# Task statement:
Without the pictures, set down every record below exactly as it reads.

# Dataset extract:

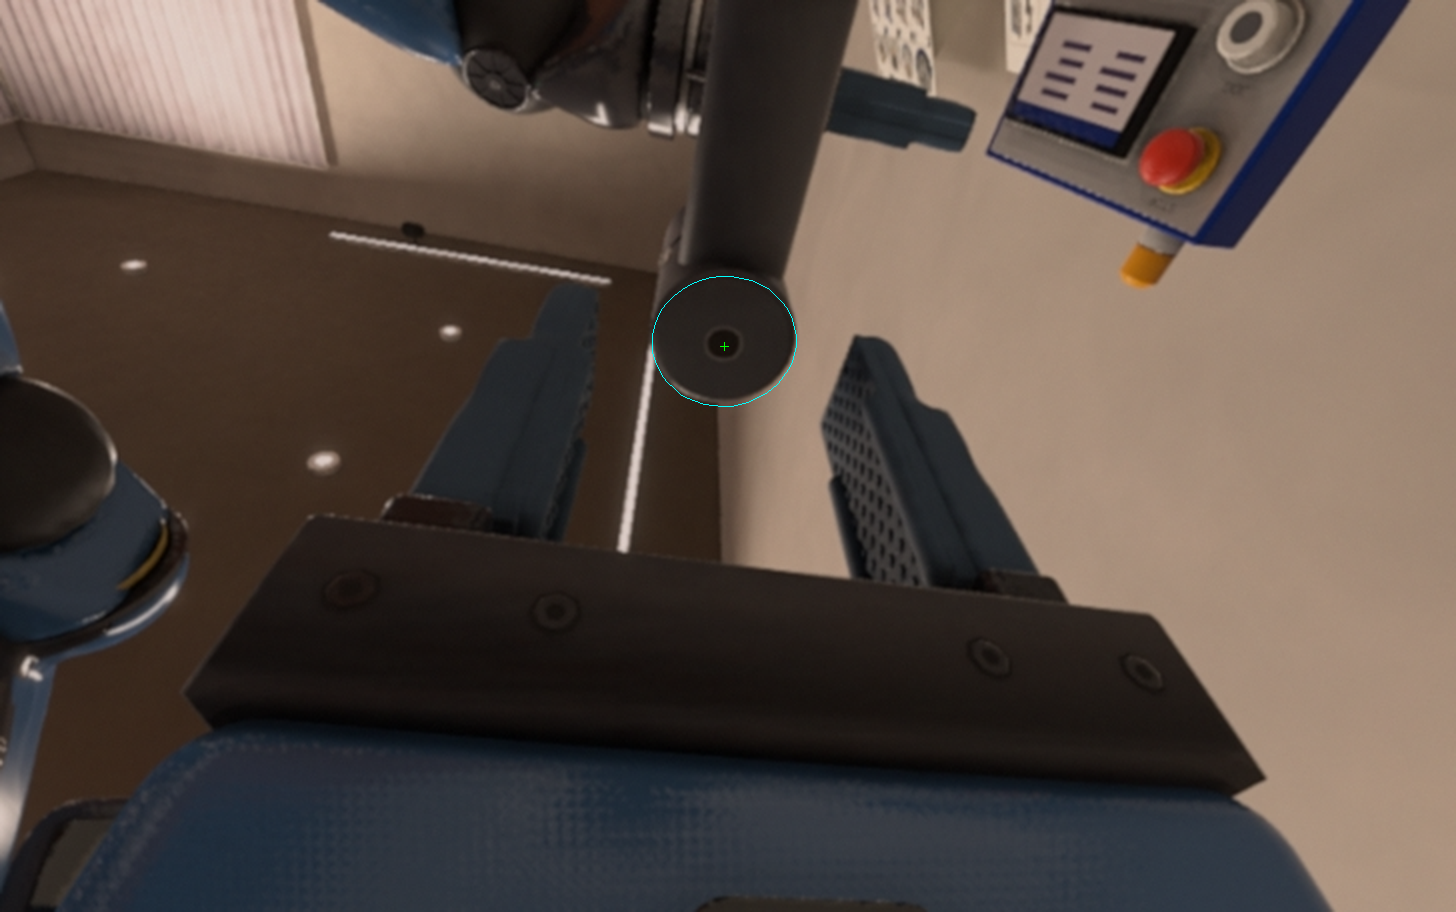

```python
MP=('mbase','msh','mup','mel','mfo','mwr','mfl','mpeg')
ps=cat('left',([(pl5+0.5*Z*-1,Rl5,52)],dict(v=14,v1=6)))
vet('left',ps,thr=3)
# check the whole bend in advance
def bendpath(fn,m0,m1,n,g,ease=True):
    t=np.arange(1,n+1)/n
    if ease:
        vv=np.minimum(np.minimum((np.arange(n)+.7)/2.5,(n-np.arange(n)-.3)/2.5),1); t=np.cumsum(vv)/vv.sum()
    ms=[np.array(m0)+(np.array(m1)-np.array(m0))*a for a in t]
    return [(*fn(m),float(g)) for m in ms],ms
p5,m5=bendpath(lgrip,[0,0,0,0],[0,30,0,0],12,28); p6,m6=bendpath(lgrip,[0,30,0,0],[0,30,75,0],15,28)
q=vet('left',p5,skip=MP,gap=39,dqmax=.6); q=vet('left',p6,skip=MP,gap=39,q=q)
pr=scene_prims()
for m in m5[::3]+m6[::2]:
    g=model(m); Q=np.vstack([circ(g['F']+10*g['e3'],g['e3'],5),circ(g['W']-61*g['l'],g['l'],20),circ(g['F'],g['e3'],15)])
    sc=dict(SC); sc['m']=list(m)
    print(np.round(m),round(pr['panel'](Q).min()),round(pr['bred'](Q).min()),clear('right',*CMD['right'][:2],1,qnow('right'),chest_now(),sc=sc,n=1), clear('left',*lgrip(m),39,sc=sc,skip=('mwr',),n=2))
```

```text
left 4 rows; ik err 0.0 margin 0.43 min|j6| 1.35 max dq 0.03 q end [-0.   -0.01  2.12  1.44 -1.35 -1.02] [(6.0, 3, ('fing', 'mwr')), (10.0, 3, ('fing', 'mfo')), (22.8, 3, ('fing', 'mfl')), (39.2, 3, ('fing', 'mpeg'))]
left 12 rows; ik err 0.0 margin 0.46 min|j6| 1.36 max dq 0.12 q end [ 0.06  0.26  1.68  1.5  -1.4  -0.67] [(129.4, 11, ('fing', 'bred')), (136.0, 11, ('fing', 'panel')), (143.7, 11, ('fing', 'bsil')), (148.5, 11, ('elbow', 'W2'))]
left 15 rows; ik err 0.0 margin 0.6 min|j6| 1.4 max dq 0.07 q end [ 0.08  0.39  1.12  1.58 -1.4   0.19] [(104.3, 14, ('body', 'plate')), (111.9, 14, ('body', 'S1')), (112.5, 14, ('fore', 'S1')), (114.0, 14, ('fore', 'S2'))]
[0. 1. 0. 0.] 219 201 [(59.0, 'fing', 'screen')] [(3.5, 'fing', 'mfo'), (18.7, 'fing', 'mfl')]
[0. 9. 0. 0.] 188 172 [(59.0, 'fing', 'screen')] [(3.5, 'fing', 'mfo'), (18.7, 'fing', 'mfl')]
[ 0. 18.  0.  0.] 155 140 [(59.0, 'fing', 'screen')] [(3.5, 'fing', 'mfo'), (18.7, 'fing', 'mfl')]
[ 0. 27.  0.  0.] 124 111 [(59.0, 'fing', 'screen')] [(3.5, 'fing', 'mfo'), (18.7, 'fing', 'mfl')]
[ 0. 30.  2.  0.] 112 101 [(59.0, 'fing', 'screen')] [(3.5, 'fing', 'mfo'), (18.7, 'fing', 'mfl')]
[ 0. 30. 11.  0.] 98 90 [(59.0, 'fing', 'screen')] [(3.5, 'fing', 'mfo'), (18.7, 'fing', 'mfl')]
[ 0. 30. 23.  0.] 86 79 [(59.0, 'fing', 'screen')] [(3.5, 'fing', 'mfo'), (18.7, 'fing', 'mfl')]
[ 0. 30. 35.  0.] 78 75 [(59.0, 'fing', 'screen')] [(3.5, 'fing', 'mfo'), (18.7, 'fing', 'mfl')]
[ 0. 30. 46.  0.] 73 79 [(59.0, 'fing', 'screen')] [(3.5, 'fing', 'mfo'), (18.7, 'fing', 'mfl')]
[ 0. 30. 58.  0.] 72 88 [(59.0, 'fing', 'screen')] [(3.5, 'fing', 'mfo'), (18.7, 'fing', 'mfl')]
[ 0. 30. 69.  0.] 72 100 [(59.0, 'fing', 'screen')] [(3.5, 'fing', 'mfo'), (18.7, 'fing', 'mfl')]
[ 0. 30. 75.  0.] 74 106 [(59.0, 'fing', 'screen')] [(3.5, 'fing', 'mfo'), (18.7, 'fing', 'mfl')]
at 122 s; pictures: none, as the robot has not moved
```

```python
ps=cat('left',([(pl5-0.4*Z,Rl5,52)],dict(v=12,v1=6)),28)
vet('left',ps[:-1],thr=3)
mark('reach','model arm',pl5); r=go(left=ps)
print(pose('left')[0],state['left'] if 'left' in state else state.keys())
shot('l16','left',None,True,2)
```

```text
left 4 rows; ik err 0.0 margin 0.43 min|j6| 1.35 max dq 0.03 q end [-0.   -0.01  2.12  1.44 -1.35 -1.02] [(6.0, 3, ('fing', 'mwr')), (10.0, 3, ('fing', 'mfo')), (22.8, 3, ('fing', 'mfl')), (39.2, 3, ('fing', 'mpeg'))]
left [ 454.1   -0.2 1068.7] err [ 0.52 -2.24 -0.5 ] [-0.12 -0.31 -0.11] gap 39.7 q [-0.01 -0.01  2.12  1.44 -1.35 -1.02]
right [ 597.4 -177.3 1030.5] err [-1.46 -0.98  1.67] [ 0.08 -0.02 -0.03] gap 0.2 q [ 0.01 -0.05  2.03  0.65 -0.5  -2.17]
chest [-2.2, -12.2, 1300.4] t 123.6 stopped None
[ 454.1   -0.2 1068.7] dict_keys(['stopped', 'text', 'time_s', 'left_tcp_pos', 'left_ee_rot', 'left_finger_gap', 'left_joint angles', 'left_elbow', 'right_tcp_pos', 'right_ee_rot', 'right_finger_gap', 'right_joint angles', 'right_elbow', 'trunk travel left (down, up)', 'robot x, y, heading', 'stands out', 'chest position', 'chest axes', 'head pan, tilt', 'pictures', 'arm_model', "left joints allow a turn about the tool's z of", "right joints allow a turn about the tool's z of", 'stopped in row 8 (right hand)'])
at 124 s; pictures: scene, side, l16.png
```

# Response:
```python
MP=('mbase','msh','mup','mel','mfo','mwr','mfl','mpeg')
ps=cat('left',([(pl5+0.5*Z*-1,Rl5,52)],dict(v=14,v1=6)))
vet('left',ps,thr=3)
# check the whole bend in advance
def bendpath(fn,m0,m1,n,g,ease=True):
    t=np.arange(1,n+1)/n
    if ease:
        vv=np.minimum(np.minimum((np.arange(n)+.7)/2.5,(n-np.arange(n)-.3)/2.5),1); t=np.cumsum(vv)/vv.sum()
    ms=[np.array(m0)+(np.array(m1)-np.array(m0))*a for a in t]
    return [(*fn(m),float(g)) for m in ms],ms
p5,m5=bendpath(lgrip,[0,0,0,0],[0,30,0,0],12,28); p6,m6=bendpath(lgrip,[0,30,0,0],[0,30,75,0],15,28)
q=vet('left',p5,skip=MP,gap=39,dqmax=.6); q=vet('left',p6,skip=MP,gap=39,q=q)
pr=scene_prims()
for m in m5[::3]+m6[::2]:
    g=model(m); Q=np.vstack([circ(g['F']+10*g['e3'],g['e3'],5),circ(g['W']-61*g['l'],g['l'],20),circ(g['F'],g['e3'],15)])
    sc=dict(SC); sc['m']=list(m)
    print(np.round(m),round(pr['panel'](Q).min()),round(pr['bred'](Q).min()),clear('right',*CMD['right'][:2],1,qnow('right'),chest_now(),sc=sc,n=1), clear('left',*lgrip(m),39,sc=sc,skip=('mwr',),n=2))
```

```text
left 4 rows; ik err 0.0 margin 0.43 min|j6| 1.35 max dq 0.03 q end [-0.   -0.01  2.12  1.44 -1.35 -1.02] [(6.0, 3, ('fing', 'mwr')), (10.0, 3, ('fing', 'mfo')), (22.8, 3, ('fing', 'mfl')), (39.2, 3, ('fing', 'mpeg'))]
left 12 rows; ik err 0.0 margin 0.46 min|j6| 1.36 max dq 0.12 q end [ 0.06  0.26  1.68  1.5  -1.4  -0.67] [(129.4, 11, ('fing', 'bred')), (136.0, 11, ('fing', 'panel')), (143.7, 11, ('fing', 'bsil')), (148.5, 11, ('elbow', 'W2'))]
left 15 rows; ik err 0.0 margin 0.6 min|j6| 1.4 max dq 0.07 q end [ 0.08  0.39  1.12  1.58 -1.4   0.19] [(104.3, 14, ('body', 'plate')), (111.9, 14, ('body', 'S1')), (112.5, 14, ('fore', 'S1')), (114.0, 14, ('fore', 'S2'))]
[0. 1. 0. 0.] 219 201 [(59.0, 'fing', 'screen')] [(3.5, 'fing', 'mfo'), (18.7, 'fing', 'mfl')]
[0. 9. 0. 0.] 188 172 [(59.0, 'fing', 'screen')] [(3.5, 'fing', 'mfo'), (18.7, 'fing', 'mfl')]
[ 0. 18.  0.  0.] 155 140 [(59.0, 'fing', 'screen')] [(3.5, 'fing', 'mfo'), (18.7, 'fing', 'mfl')]
[ 0. 27.  0.  0.] 124 111 [(59.0, 'fing', 'screen')] [(3.5, 'fing', 'mfo'), (18.7, 'fing', 'mfl')]
[ 0. 30.  2.  0.] 112 101 [(59.0, 'fing', 'screen')] [(3.5, 'fing', 'mfo'), (18.7, 'fing', 'mfl')]
[ 0. 30. 11.  0.] 98 90 [(59.0, 'fing', 'screen')] [(3.5, 'fing', 'mfo'), (18.7, 'fing', 'mfl')]
[ 0. 30. 23.  0.] 86 79 [(59.0, 'fing', 'screen')] [(3.5, 'fing', 'mfo'), (18.7, 'fing', 'mfl')]
[ 0. 30. 35.  0.] 78 75 [(59.0, 'fing', 'screen')] [(3.5, 'fing', 'mfo'), (18.7, 'fing', 'mfl')]
[ 0. 30. 46.  0.] 73 79 [(59.0, 'fing', 'screen')] [(3.5, 'fing', 'mfo'), (18.7, 'fing', 'mfl')]
[ 0. 30. 58.  0.] 72 88 [(59.0, 'fing', 'screen')] [(3.5, 'fing', 'mfo'), (18.7, 'fing', 'mfl')]
[ 0. 30. 69.  0.] 72 100 [(59.0, 'fing', 'screen')] [(3.5, 'fing', 'mfo'), (18.7, 'fing', 'mfl')]
[ 0. 30. 75.  0.] 74 106 [(59.0, 'fing', 'screen')] [(3.5, 'fing', 'mfo'), (18.7, 'fing', 'mfl')]
at 122 s; pictures: none, as the robot has not moved
```

```python
ps=cat('left',([(pl5-0.4*Z,Rl5,52)],dict(v=12,v1=6)),28)
vet('left',ps[:-1],thr=3)
mark('reach','model arm',pl5); r=go(left=ps)
print(pose('left')[0],state['left'] if 'left' in state else state.keys())
shot('l16','left',None,True,2)
```

```text
left 4 rows; ik err 0.0 margin 0.43 min|j6| 1.35 max dq 0.03 q end [-0.   -0.01  2.12  1.44 -1.35 -1.02] [(6.0, 3, ('fing', 'mwr')), (10.0, 3, ('fing', 'mfo')), (22.8, 3, ('fing', 'mfl')), (39.2, 3, ('fing', 'mpeg'))]
left [ 454.1   -0.2 1068.7] err [ 0.52 -2.24 -0.5 ] [-0.12 -0.31 -0.11] gap 39.7 q [-0.01 -0.01  2.12  1.44 -1.35 -1.02]
right [ 597.4 -177.3 1030.5] err [-1.46 -0.98  1.67] [ 0.08 -0.02 -0.03] gap 0.2 q [ 0.01 -0.05  2.03  0.65 -0.5  -2.17]
chest [-2.2, -12.2, 1300.4] t 123.6 stopped None
[ 454.1   -0.2 1068.7] dict_keys(['stopped', 'text', 'time_s', 'left_tcp_pos', 'left_ee_rot', 'left_finger_gap', 'left_joint angles', 'left_elbow', 'right_tcp_pos', 'right_ee_rot', 'right_finger_gap', 'right_joint angles', 'right_elbow', 'trunk travel left (down, up)', 'robot x, y, heading', 'stands out', 'chest position', 'chest axes', 'head pan, tilt', 'pictures', 'arm_model', "left joints allow a turn about the tool's z of", "right joints allow a turn about the tool's z of", 'stopped in row 8 (right hand)'])
at 124 s; pictures: scene, side, l16.png
```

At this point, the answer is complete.